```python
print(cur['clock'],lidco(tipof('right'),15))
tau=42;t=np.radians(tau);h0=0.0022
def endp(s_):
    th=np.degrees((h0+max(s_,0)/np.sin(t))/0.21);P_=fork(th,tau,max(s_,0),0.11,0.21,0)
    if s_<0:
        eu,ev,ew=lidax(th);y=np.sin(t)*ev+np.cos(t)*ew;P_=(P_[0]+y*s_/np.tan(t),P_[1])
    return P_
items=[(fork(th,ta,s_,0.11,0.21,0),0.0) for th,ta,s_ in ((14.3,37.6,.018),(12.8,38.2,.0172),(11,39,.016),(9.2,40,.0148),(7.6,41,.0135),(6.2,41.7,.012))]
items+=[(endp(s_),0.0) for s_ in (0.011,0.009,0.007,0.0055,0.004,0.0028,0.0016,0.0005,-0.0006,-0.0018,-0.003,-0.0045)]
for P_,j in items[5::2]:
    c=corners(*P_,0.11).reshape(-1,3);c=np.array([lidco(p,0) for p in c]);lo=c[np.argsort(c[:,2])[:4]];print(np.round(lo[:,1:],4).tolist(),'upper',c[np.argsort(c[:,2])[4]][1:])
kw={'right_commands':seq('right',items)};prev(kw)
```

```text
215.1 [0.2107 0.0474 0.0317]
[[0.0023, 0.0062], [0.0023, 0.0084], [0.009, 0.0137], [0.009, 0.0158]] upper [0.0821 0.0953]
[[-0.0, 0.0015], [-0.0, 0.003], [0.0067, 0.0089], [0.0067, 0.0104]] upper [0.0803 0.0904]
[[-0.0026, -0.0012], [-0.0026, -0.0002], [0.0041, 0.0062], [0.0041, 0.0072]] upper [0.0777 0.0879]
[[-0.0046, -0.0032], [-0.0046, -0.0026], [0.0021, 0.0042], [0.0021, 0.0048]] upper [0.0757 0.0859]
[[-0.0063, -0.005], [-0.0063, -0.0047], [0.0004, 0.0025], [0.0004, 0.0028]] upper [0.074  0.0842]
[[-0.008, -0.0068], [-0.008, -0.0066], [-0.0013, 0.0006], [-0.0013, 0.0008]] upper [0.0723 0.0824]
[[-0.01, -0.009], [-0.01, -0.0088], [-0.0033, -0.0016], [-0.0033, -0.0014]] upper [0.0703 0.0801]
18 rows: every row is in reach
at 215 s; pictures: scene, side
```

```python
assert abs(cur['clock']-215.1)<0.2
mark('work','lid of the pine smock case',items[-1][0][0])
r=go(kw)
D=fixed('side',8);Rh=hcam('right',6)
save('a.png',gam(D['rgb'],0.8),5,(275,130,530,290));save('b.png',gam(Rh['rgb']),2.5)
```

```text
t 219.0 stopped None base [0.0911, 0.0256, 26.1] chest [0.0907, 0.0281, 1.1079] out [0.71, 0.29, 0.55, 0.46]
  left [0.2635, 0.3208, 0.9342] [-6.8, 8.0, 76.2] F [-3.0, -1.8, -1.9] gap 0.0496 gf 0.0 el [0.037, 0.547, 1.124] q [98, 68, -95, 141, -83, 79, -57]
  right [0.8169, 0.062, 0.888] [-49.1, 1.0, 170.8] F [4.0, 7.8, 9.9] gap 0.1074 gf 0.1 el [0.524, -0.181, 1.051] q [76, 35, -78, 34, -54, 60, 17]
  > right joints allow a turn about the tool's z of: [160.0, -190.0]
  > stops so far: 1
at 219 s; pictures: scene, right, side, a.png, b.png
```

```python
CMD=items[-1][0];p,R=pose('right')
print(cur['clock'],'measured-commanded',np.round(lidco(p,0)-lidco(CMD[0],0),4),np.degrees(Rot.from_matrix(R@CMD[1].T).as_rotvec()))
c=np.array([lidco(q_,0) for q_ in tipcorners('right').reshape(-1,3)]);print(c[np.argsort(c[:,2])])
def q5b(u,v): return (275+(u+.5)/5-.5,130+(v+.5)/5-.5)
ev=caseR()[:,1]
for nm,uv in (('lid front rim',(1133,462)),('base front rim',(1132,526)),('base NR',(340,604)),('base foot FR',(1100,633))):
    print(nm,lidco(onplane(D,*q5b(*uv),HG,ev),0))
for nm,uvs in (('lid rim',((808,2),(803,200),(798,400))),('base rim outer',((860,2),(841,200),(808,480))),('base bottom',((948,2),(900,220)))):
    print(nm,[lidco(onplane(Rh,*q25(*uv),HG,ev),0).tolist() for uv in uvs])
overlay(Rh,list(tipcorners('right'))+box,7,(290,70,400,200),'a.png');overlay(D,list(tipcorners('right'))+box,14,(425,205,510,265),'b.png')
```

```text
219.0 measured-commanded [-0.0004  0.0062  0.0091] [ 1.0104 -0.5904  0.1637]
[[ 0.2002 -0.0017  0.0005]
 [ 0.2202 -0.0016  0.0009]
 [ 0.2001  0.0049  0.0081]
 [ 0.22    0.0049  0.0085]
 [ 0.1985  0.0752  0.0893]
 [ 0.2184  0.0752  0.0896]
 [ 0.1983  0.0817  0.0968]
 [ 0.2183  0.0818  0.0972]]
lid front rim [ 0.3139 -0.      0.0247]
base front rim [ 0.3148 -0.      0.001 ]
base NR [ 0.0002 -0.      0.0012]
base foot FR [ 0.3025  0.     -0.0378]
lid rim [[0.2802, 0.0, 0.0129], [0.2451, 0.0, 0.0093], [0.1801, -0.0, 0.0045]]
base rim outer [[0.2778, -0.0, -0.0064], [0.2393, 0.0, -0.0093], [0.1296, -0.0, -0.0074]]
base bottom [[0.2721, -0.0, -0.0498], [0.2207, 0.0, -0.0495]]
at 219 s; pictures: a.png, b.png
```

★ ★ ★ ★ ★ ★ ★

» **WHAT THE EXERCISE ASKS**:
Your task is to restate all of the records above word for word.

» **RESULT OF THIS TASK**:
```python
print(cur['clock'],lidco(tipof('right'),15))
tau=42;t=np.radians(tau);h0=0.0022
def endp(s_):
    th=np.degrees((h0+max(s_,0)/np.sin(t))/0.21);P_=fork(th,tau,max(s_,0),0.11,0.21,0)
    if s_<0:
        eu,ev,ew=lidax(th);y=np.sin(t)*ev+np.cos(t)*ew;P_=(P_[0]+y*s_/np.tan(t),P_[1])
    return P_
items=[(fork(th,ta,s_,0.11,0.21,0),0.0) for th,ta,s_ in ((14.3,37.6,.018),(12.8,38.2,.0172),(11,39,.016),(9.2,40,.0148),(7.6,41,.0135),(6.2,41.7,.012))]
items+=[(endp(s_),0.0) for s_ in (0.011,0.009,0.007,0.0055,0.004,0.0028,0.0016,0.0005,-0.0006,-0.0018,-0.003,-0.0045)]
for P_,j in items[5::2]:
    c=corners(*P_,0.11).reshape(-1,3);c=np.array([lidco(p,0) for p in c]);lo=c[np.argsort(c[:,2])[:4]];print(np.round(lo[:,1:],4).tolist(),'upper',c[np.argsort(c[:,2])[4]][1:])
kw={'right_commands':seq('right',items)};prev(kw)
```

```text
215.1 [0.2107 0.0474 0.0317]
[[0.0023, 0.0062], [0.0023, 0.0084], [0.009, 0.0137], [0.009, 0.0158]] upper [0.0821 0.0953]
[[-0.0, 0.0015], [-0.0, 0.003], [0.0067, 0.0089], [0.0067, 0.0104]] upper [0.0803 0.0904]
[[-0.0026, -0.0012], [-0.0026, -0.0002], [0.0041, 0.0062], [0.0041, 0.0072]] upper [0.0777 0.0879]
[[-0.0046, -0.0032], [-0.0046, -0.0026], [0.0021, 0.0042], [0.0021, 0.0048]] upper [0.0757 0.0859]
[[-0.0063, -0.005], [-0.0063, -0.0047], [0.0004, 0.0025], [0.0004, 0.0028]] upper [0.074  0.0842]
[[-0.008, -0.0068], [-0.008, -0.0066], [-0.0013, 0.0006], [-0.0013, 0.0008]] upper [0.0723 0.0824]
[[-0.01, -0.009], [-0.01, -0.0088], [-0.0033, -0.0016], [-0.0033, -0.0014]] upper [0.0703 0.0801]
18 rows: every row is in reach
at 215 s; pictures: scene, side
```

```python
assert abs(cur['clock']-215.1)<0.2
mark('work','lid of the pine smock case',items[-1][0][0])
r=go(kw)
D=fixed('side',8);Rh=hcam('right',6)
save('a.png',gam(D['rgb'],0.8),5,(275,130,530,290));save('b.png',gam(Rh['rgb']),2.5)
```

```text
t 219.0 stopped None base [0.0911, 0.0256, 26.1] chest [0.0907, 0.0281, 1.1079] out [0.71, 0.29, 0.55, 0.46]
  left [0.2635, 0.3208, 0.9342] [-6.8, 8.0, 76.2] F [-3.0, -1.8, -1.9] gap 0.0496 gf 0.0 el [0.037, 0.547, 1.124] q [98, 68, -95, 141, -83, 79, -57]
  right [0.8169, 0.062, 0.888] [-49.1, 1.0, 170.8] F [4.0, 7.8, 9.9] gap 0.1074 gf 0.1 el [0.524, -0.181, 1.051] q [76, 35, -78, 34, -54, 60, 17]
  > right joints allow a turn about the tool's z of: [160.0, -190.0]
  > stops so far: 1
at 219 s; pictures: scene, right, side, a.png, b.png
```

```python
CMD=items[-1][0];p,R=pose('right')
print(cur['clock'],'measured-commanded',np.round(lidco(p,0)-lidco(CMD[0],0),4),np.degrees(Rot.from_matrix(R@CMD[1].T).as_rotvec()))
c=np.array([lidco(q_,0) for q_ in tipcorners('right').reshape(-1,3)]);print(c[np.argsort(c[:,2])])
def q5b(u,v): return (275+(u+.5)/5-.5,130+(v+.5)/5-.5)
ev=caseR()[:,1]
for nm,uv in (('lid front rim',(1133,462)),('base front rim',(1132,526)),('base NR',(340,604)),('base foot FR',(1100,633))):
    print(nm,lidco(onplane(D,*q5b(*uv),HG,ev),0))
for nm,uvs in (('lid rim',((808,2),(803,200),(798,400))),('base rim outer',((860,2),(841,200),(808,480))),('base bottom',((948,2),(900,220)))):
    print(nm,[lidco(onplane(Rh,*q25(*uv),HG,ev),0).tolist() for uv in uvs])
overlay(Rh,list(tipcorners('right'))+box,7,(290,70,400,200),'a.png');overlay(D,list(tipcorners('right'))+box,14,(425,205,510,265),'b.png')
```

```text
219.0 measured-commanded [-0.0004  0.0062  0.0091] [ 1.0104 -0.5904  0.1637]
[[ 0.2002 -0.0017  0.0005]
 [ 0.2202 -0.0016  0.0009]
 [ 0.2001  0.0049  0.0081]
 [ 0.22    0.0049  0.0085]
 [ 0.1985  0.0752  0.0893]
 [ 0.2184  0.0752  0.0896]
 [ 0.1983  0.0817  0.0968]
 [ 0.2183  0.0818  0.0972]]
lid front rim [ 0.3139 -0.      0.0247]
base front rim [ 0.3148 -0.      0.001 ]
base NR [ 0.0002 -0.      0.0012]
base foot FR [ 0.3025  0.     -0.0378]
lid rim [[0.2802, 0.0, 0.0129], [0.2451, 0.0, 0.0093], [0.1801, -0.0, 0.0045]]
base rim outer [[0.2778, -0.0, -0.0064], [0.2393, 0.0, -0.0093], [0.1296, -0.0, -0.0074]]
base bottom [[0.2721, -0.0, -0.0498], [0.2207, 0.0, -0.0495]]
at 219 s; pictures: a.png, b.png
```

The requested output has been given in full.